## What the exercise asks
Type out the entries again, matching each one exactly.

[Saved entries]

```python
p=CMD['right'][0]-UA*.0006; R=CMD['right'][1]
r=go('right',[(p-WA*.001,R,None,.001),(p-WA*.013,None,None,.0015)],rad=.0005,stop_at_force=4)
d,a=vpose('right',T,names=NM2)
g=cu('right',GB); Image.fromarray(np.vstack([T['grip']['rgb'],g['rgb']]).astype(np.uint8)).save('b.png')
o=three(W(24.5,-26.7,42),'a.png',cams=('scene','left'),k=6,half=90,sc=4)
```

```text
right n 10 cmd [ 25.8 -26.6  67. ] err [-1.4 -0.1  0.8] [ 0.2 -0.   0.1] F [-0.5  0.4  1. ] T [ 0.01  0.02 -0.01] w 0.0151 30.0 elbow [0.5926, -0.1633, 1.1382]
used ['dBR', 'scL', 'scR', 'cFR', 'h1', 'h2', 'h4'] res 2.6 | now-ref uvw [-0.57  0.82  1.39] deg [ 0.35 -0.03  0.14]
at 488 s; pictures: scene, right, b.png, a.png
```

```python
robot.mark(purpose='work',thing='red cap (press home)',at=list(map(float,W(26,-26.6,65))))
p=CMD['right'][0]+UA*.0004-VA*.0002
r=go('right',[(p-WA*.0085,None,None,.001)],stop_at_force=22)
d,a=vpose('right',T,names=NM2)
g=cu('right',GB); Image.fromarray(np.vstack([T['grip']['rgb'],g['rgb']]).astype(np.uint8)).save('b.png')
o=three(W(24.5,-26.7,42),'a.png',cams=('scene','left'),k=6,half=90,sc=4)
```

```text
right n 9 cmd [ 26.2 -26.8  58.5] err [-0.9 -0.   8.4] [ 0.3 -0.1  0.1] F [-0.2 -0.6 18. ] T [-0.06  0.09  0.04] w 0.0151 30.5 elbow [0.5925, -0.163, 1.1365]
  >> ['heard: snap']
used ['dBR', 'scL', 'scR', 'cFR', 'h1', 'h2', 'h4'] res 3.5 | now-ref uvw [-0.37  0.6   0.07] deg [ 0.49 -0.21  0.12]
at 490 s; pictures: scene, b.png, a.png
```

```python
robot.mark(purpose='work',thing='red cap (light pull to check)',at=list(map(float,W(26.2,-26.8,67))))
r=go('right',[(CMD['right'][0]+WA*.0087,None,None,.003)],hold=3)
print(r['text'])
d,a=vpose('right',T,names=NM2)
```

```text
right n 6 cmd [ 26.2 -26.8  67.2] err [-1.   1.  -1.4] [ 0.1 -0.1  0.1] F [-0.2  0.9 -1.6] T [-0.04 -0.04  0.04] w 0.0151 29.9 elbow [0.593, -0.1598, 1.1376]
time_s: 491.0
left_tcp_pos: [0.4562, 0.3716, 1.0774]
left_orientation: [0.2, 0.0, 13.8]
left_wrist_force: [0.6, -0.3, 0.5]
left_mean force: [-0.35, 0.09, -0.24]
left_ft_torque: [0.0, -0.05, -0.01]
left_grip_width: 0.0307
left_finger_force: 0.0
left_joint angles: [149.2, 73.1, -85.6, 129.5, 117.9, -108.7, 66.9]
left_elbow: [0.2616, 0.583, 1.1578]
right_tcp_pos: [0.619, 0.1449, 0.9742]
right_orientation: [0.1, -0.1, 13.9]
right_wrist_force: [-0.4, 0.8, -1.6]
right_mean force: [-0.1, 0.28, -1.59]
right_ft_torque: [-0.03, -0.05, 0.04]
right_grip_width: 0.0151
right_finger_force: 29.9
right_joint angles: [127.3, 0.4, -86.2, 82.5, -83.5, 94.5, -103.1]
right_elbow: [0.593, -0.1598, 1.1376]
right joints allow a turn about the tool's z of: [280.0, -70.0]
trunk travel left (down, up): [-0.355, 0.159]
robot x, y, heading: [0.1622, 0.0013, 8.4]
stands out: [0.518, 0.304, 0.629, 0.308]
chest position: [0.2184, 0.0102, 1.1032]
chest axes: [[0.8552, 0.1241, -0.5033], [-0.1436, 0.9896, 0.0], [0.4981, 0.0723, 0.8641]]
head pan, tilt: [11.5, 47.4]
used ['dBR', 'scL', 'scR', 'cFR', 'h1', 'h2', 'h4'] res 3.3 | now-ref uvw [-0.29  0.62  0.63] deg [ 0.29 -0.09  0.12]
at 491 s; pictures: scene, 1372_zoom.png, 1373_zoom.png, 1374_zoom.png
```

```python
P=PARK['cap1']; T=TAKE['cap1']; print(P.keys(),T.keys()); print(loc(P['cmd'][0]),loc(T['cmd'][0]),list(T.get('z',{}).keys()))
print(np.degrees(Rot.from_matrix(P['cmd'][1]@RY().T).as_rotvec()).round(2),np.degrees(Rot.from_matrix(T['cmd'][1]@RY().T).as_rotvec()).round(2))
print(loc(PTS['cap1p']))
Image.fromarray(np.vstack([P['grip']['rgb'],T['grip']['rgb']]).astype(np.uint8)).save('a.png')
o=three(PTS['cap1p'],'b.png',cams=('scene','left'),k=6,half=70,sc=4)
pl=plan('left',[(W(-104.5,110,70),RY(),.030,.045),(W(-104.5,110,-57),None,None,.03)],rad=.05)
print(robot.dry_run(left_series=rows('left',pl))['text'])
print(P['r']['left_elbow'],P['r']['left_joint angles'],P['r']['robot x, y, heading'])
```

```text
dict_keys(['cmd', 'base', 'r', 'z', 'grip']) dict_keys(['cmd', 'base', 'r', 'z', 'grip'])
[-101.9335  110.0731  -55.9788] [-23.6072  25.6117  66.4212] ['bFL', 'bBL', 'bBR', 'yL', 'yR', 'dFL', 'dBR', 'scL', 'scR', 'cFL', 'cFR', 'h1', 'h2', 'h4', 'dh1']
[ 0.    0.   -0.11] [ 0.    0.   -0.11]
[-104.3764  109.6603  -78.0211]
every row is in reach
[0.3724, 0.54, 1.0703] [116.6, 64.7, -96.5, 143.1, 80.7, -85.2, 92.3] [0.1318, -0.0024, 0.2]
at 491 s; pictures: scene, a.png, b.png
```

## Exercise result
```python
p=CMD['right'][0]-UA*.0006; R=CMD['right'][1]
r=go('right',[(p-WA*.001,R,None,.001),(p-WA*.013,None,None,.0015)],rad=.0005,stop_at_force=4)
d,a=vpose('right',T,names=NM2)
g=cu('right',GB); Image.fromarray(np.vstack([T['grip']['rgb'],g['rgb']]).astype(np.uint8)).save('b.png')
o=three(W(24.5,-26.7,42),'a.png',cams=('scene','left'),k=6,half=90,sc=4)
```

```text
right n 10 cmd [ 25.8 -26.6  67. ] err [-1.4 -0.1  0.8] [ 0.2 -0.   0.1] F [-0.5  0.4  1. ] T [ 0.01  0.02 -0.01] w 0.0151 30.0 elbow [0.5926, -0.1633, 1.1382]
used ['dBR', 'scL', 'scR', 'cFR', 'h1', 'h2', 'h4'] res 2.6 | now-ref uvw [-0.57  0.82  1.39] deg [ 0.35 -0.03  0.14]
at 488 s; pictures: scene, right, b.png, a.png
```

```python
robot.mark(purpose='work',thing='red cap (press home)',at=list(map(float,W(26,-26.6,65))))
p=CMD['right'][0]+UA*.0004-VA*.0002
r=go('right',[(p-WA*.0085,None,None,.001)],stop_at_force=22)
d,a=vpose('right',T,names=NM2)
g=cu('right',GB); Image.fromarray(np.vstack([T['grip']['rgb'],g['rgb']]).astype(np.uint8)).save('b.png')
o=three(W(24.5,-26.7,42),'a.png',cams=('scene','left'),k=6,half=90,sc=4)
```

```text
right n 9 cmd [ 26.2 -26.8  58.5] err [-0.9 -0.   8.4] [ 0.3 -0.1  0.1] F [-0.2 -0.6 18. ] T [-0.06  0.09  0.04] w 0.0151 30.5 elbow [0.5925, -0.163, 1.1365]
  >> ['heard: snap']
used ['dBR', 'scL', 'scR', 'cFR', 'h1', 'h2', 'h4'] res 3.5 | now-ref uvw [-0.37  0.6   0.07] deg [ 0.49 -0.21  0.12]
at 490 s; pictures: scene, b.png, a.png
```

```python
robot.mark(purpose='work',thing='red cap (light pull to check)',at=list(map(float,W(26.2,-26.8,67))))
r=go('right',[(CMD['right'][0]+WA*.0087,None,None,.003)],hold=3)
print(r['text'])
d,a=vpose('right',T,names=NM2)
```

```text
right n 6 cmd [ 26.2 -26.8  67.2] err [-1.   1.  -1.4] [ 0.1 -0.1  0.1] F [-0.2  0.9 -1.6] T [-0.04 -0.04  0.04] w 0.0151 29.9 elbow [0.593, -0.1598, 1.1376]
time_s: 491.0
left_tcp_pos: [0.4562, 0.3716, 1.0774]
left_orientation: [0.2, 0.0, 13.8]
left_wrist_force: [0.6, -0.3, 0.5]
left_mean force: [-0.35, 0.09, -0.24]
left_ft_torque: [0.0, -0.05, -0.01]
left_grip_width: 0.0307
left_finger_force: 0.0
left_joint angles: [149.2, 73.1, -85.6, 129.5, 117.9, -108.7, 66.9]
left_elbow: [0.2616, 0.583, 1.1578]
right_tcp_pos: [0.619, 0.1449, 0.9742]
right_orientation: [0.1, -0.1, 13.9]
right_wrist_force: [-0.4, 0.8, -1.6]
right_mean force: [-0.1, 0.28, -1.59]
right_ft_torque: [-0.03, -0.05, 0.04]
right_grip_width: 0.0151
right_finger_force: 29.9
right_joint angles: [127.3, 0.4, -86.2, 82.5, -83.5, 94.5, -103.1]
right_elbow: [0.593, -0.1598, 1.1376]
right joints allow a turn about the tool's z of: [280.0, -70.0]
trunk travel left (down, up): [-0.355, 0.159]
robot x, y, heading: [0.1622, 0.0013, 8.4]
stands out: [0.518, 0.304, 0.629, 0.308]
chest position: [0.2184, 0.0102, 1.1032]
chest axes: [[0.8552, 0.1241, -0.5033], [-0.1436, 0.9896, 0.0], [0.4981, 0.0723, 0.8641]]
head pan, tilt: [11.5, 47.4]
used ['dBR', 'scL', 'scR', 'cFR', 'h1', 'h2', 'h4'] res 3.3 | now-ref uvw [-0.29  0.62  0.63] deg [ 0.29 -0.09  0.12]
at 491 s; pictures: scene, 1372_zoom.png, 1373_zoom.png, 1374_zoom.png
```

```python
P=PARK['cap1']; T=TAKE['cap1']; print(P.keys(),T.keys()); print(loc(P['cmd'][0]),loc(T['cmd'][0]),list(T.get('z',{}).keys()))
print(np.degrees(Rot.from_matrix(P['cmd'][1]@RY().T).as_rotvec()).round(2),np.degrees(Rot.from_matrix(T['cmd'][1]@RY().T).as_rotvec()).round(2))
print(loc(PTS['cap1p']))
Image.fromarray(np.vstack([P['grip']['rgb'],T['grip']['rgb']]).astype(np.uint8)).save('a.png')
o=three(PTS['cap1p'],'b.png',cams=('scene','left'),k=6,half=70,sc=4)
pl=plan('left',[(W(-104.5,110,70),RY(),.030,.045),(W(-104.5,110,-57),None,None,.03)],rad=.05)
print(robot.dry_run(left_series=rows('left',pl))['text'])
print(P['r']['left_elbow'],P['r']['left_joint angles'],P['r']['robot x, y, heading'])
```

```text
dict_keys(['cmd', 'base', 'r', 'z', 'grip']) dict_keys(['cmd', 'base', 'r', 'z', 'grip'])
[-101.9335  110.0731  -55.9788] [-23.6072  25.6117  66.4212] ['bFL', 'bBL', 'bBR', 'yL', 'yR', 'dFL', 'dBR', 'scL', 'scR', 'cFL', 'cFR', 'h1', 'h2', 'h4', 'dh1']
[ 0.    0.   -0.11] [ 0.    0.   -0.11]
[-104.3764  109.6603  -78.0211]
every row is in reach
[0.3724, 0.54, 1.0703] [116.6, 64.7, -96.5, 143.1, 80.7, -85.2, 92.3] [0.1318, -0.0024, 0.2]
at 491 s; pictures: scene, a.png, b.png
```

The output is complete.